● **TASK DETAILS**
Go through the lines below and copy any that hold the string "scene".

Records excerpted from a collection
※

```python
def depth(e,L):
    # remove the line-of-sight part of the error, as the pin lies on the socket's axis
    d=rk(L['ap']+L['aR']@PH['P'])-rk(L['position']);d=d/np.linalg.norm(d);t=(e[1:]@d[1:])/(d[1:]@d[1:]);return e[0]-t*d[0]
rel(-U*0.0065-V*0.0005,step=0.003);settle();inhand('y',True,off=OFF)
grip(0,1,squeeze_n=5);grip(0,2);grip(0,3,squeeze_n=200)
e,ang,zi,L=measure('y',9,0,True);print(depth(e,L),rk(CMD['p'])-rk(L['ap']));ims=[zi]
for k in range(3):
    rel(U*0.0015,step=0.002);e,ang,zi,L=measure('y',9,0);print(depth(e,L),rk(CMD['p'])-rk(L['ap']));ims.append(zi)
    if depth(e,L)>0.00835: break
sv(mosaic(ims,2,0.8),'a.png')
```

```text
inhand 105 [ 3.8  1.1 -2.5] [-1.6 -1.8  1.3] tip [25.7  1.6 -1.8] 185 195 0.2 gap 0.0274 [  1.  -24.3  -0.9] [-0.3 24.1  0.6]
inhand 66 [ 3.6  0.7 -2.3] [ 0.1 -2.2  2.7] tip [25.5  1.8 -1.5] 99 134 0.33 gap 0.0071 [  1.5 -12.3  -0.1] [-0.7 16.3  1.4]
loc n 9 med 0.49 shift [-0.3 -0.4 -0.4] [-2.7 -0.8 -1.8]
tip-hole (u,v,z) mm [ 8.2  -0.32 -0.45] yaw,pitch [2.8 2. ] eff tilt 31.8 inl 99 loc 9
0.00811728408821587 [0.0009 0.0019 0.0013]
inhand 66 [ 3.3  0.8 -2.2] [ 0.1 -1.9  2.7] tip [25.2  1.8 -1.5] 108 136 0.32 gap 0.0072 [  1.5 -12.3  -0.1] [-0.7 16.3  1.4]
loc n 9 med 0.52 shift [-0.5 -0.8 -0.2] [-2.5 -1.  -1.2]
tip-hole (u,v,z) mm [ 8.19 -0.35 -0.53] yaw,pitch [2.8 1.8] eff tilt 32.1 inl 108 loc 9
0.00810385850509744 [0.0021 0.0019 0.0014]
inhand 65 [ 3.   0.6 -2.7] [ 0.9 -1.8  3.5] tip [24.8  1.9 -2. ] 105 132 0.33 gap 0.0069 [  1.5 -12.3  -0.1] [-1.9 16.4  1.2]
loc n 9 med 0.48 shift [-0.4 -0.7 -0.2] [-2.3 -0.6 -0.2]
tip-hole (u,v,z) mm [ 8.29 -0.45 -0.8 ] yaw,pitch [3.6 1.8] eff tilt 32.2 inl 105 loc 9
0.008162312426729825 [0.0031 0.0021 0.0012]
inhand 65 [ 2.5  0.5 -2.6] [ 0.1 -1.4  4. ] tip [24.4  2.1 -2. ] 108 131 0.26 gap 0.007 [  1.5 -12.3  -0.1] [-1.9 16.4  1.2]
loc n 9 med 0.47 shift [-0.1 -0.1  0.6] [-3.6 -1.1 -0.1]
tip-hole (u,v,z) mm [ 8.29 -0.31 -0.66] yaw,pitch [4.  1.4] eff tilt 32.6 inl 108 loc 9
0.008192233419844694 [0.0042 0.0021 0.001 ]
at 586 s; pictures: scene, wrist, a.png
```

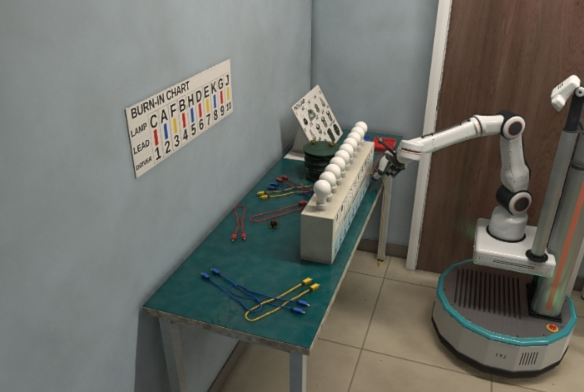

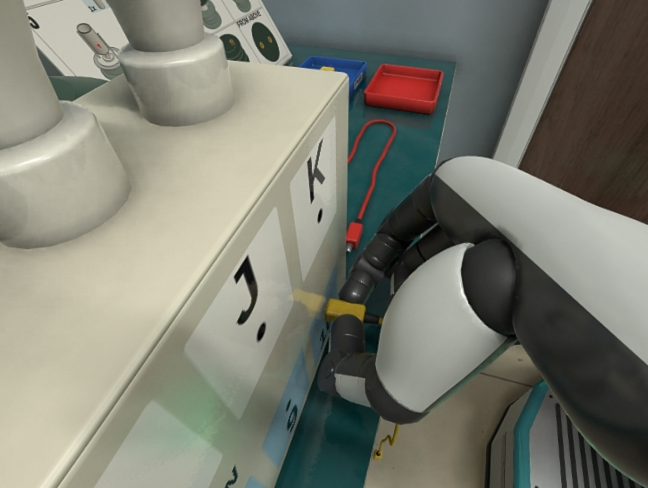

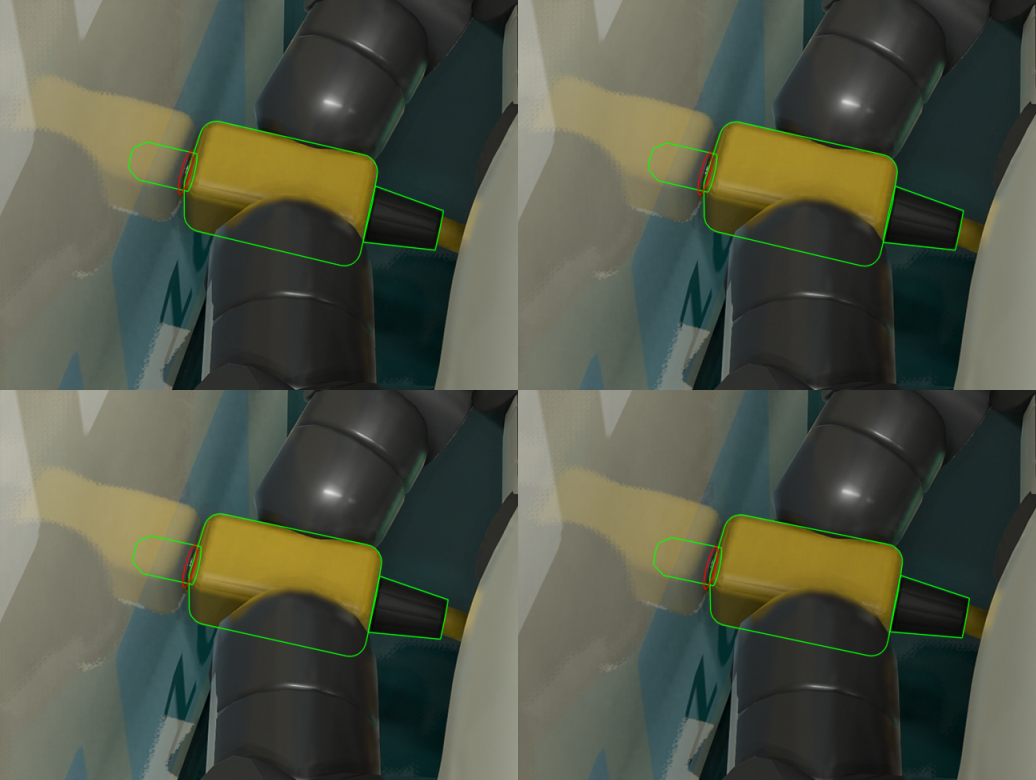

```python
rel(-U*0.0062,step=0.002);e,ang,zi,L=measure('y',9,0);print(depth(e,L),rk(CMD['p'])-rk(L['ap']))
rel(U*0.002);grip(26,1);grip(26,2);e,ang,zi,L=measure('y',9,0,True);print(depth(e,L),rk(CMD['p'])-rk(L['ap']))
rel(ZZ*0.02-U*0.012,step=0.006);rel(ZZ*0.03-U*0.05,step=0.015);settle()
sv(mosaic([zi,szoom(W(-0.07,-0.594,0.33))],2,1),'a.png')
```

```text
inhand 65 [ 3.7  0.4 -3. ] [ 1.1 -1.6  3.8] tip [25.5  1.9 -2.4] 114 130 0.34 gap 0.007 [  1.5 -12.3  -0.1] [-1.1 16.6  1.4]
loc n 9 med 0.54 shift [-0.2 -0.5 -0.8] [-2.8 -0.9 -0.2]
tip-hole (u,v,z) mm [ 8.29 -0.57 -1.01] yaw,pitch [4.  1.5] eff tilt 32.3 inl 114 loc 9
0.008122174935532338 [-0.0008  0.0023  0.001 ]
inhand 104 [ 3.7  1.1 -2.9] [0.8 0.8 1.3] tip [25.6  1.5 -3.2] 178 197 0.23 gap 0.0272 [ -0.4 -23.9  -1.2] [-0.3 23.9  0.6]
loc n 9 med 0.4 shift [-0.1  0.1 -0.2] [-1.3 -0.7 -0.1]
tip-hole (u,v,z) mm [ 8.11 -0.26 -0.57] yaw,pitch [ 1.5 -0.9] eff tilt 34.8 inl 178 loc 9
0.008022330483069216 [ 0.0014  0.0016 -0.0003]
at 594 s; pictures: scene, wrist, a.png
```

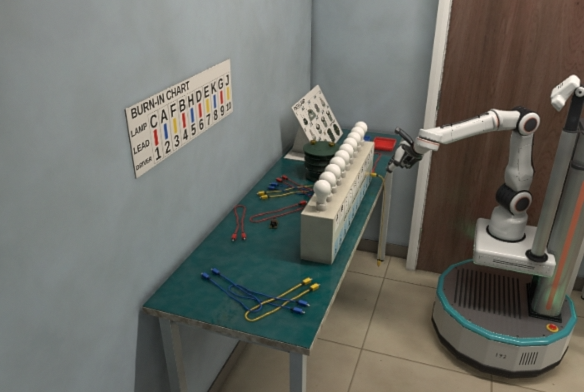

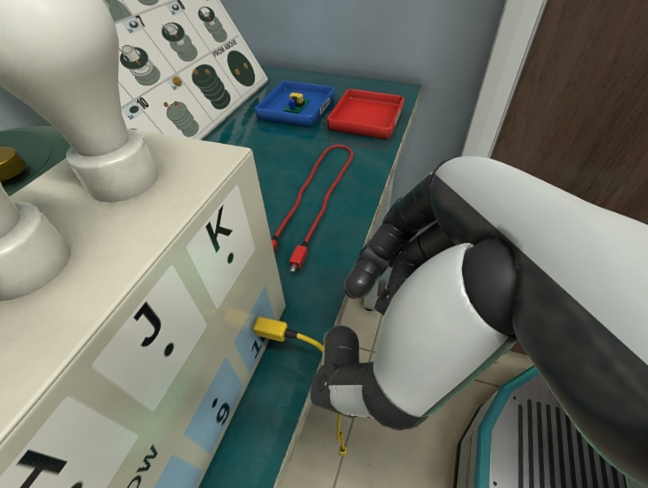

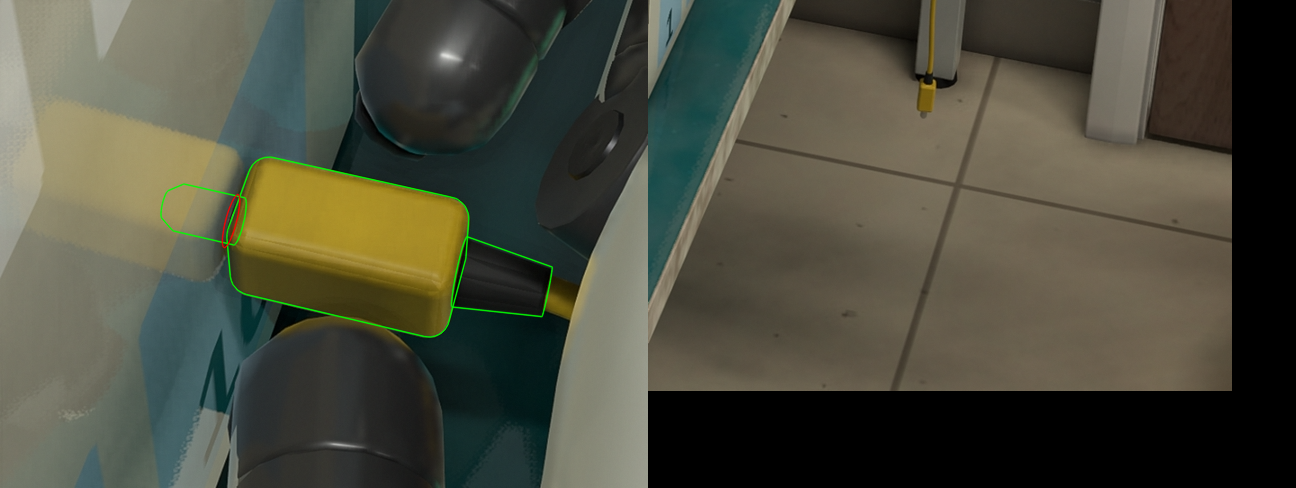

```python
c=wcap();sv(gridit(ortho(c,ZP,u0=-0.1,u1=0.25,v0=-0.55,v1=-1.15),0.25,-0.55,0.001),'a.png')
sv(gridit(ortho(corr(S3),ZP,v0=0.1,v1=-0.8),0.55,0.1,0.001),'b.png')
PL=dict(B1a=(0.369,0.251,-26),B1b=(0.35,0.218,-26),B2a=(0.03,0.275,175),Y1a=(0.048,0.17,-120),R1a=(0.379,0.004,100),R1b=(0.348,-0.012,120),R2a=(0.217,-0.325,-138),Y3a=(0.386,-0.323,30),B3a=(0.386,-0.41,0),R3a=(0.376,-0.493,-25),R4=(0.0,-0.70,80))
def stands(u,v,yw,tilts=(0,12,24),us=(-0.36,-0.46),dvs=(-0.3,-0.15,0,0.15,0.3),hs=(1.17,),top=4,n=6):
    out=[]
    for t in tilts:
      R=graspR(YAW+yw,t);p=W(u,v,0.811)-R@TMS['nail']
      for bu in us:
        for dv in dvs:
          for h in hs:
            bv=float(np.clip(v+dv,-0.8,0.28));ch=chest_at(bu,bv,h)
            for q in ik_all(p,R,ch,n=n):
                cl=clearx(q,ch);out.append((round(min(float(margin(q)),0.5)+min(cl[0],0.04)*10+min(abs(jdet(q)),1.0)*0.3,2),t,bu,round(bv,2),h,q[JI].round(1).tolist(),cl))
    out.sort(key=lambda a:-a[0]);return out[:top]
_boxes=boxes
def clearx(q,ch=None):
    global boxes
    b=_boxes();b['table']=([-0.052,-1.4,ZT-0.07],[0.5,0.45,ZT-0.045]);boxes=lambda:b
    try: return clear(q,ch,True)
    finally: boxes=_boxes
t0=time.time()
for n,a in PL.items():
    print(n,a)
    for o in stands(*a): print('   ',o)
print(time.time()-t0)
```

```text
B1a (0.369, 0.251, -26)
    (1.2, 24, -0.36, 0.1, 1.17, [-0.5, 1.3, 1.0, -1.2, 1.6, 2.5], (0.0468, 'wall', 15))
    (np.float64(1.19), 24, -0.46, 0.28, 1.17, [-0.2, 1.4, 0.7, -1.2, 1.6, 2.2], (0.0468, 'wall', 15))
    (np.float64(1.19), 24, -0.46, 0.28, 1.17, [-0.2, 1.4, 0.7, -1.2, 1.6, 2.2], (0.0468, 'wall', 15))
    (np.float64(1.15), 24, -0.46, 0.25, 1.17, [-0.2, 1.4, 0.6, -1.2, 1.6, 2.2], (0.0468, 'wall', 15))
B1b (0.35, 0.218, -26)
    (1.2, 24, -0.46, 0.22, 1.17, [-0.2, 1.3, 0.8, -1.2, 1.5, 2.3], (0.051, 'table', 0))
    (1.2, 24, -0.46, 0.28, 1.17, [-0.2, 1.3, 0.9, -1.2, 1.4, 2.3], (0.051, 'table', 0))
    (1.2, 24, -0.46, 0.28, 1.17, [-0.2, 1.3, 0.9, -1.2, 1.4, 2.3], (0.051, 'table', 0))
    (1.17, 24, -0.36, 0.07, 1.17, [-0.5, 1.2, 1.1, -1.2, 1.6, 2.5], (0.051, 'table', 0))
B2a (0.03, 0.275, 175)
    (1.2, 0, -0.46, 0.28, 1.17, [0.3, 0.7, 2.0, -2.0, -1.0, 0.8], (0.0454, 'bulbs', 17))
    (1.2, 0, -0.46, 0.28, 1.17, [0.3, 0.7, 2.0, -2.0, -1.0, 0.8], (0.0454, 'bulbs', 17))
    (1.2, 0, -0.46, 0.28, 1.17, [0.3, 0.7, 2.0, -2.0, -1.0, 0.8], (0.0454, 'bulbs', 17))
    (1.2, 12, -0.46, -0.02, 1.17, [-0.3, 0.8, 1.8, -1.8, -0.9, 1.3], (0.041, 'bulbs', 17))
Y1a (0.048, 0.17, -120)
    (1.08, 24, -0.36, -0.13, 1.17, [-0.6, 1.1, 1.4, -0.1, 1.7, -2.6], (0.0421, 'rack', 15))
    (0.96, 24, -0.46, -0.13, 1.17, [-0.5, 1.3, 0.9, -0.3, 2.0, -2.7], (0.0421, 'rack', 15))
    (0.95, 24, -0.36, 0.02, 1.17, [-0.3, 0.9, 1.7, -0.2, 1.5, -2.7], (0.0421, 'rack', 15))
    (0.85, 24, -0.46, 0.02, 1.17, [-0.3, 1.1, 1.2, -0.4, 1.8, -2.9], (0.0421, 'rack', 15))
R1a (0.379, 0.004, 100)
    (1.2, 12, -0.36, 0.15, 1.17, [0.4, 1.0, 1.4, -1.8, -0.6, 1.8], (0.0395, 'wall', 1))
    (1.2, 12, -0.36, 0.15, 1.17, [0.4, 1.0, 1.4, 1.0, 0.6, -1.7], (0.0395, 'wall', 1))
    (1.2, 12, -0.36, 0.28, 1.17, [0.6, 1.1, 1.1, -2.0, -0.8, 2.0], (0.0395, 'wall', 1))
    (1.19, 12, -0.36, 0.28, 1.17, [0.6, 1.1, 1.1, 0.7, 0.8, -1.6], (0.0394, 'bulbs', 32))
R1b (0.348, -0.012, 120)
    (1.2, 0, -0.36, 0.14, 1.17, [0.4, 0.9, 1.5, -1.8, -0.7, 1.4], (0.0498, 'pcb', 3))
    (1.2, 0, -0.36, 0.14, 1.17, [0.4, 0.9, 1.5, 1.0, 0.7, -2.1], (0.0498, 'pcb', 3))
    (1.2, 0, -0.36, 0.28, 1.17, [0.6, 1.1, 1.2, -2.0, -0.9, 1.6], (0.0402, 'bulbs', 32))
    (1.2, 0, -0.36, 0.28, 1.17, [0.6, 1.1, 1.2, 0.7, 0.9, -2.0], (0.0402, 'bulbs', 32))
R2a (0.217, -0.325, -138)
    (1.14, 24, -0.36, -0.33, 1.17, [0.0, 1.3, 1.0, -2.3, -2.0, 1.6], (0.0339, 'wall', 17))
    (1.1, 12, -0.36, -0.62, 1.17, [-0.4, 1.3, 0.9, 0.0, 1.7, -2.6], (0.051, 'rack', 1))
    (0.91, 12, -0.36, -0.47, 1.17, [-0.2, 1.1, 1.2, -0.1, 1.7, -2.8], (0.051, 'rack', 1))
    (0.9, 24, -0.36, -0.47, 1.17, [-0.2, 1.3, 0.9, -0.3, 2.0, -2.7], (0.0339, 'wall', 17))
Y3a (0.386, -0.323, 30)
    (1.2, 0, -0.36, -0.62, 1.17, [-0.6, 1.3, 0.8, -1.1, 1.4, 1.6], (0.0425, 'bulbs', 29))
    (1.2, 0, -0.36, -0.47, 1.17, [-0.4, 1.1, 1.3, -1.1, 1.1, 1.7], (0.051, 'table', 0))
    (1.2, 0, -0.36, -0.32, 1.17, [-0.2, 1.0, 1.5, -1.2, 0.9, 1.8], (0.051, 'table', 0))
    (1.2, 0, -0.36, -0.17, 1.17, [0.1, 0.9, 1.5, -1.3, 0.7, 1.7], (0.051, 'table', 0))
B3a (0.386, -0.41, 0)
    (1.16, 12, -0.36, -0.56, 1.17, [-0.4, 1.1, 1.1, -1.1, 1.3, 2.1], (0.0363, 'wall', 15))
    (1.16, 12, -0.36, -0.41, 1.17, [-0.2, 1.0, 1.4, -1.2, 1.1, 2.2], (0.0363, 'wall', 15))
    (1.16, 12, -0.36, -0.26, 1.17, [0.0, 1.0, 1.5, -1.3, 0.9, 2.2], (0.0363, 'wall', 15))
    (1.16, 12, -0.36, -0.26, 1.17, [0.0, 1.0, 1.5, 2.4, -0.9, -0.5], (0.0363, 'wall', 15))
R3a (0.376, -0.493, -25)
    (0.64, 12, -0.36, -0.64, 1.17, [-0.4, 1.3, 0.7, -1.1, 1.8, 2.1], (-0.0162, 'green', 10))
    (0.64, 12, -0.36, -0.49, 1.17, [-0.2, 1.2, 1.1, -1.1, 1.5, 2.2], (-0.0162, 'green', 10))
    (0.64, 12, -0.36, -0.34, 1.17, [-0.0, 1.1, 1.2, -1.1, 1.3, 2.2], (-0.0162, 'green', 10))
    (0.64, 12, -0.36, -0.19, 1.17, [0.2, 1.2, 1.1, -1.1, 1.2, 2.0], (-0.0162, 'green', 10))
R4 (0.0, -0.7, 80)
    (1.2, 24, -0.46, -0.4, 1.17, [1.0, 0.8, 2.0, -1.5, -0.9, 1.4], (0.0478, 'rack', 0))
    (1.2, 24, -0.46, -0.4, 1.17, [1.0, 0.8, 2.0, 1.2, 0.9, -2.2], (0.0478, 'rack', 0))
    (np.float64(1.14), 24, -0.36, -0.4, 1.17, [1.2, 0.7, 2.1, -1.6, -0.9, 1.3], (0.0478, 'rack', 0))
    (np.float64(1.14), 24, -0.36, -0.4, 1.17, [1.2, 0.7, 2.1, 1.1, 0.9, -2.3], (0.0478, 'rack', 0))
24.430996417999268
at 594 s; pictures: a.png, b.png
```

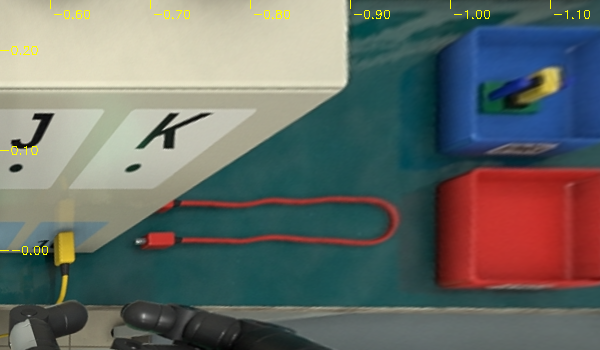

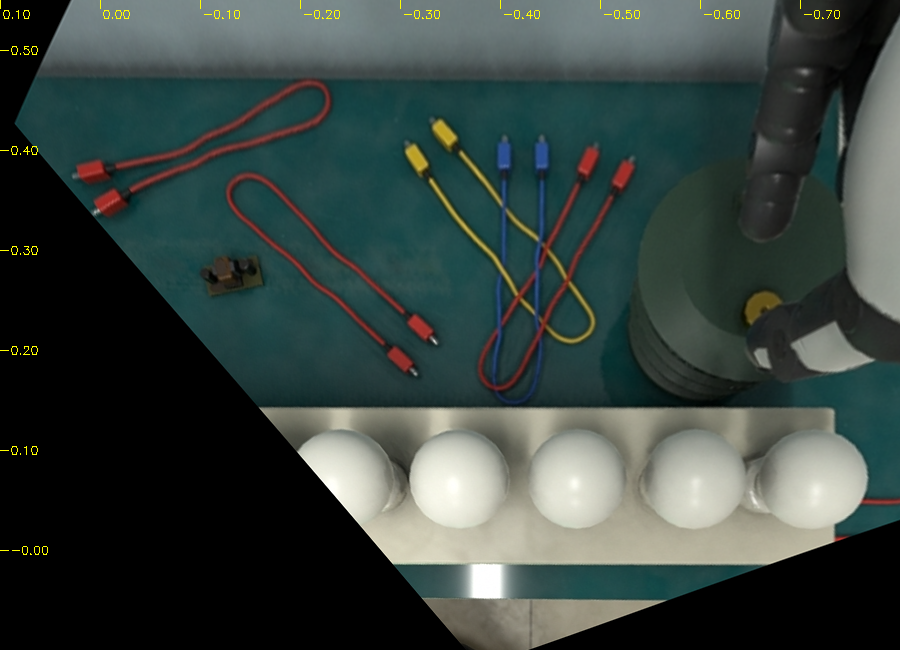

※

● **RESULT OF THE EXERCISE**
at 586 s; pictures: scene, wrist, a.png
at 594 s; pictures: scene, wrist, a.png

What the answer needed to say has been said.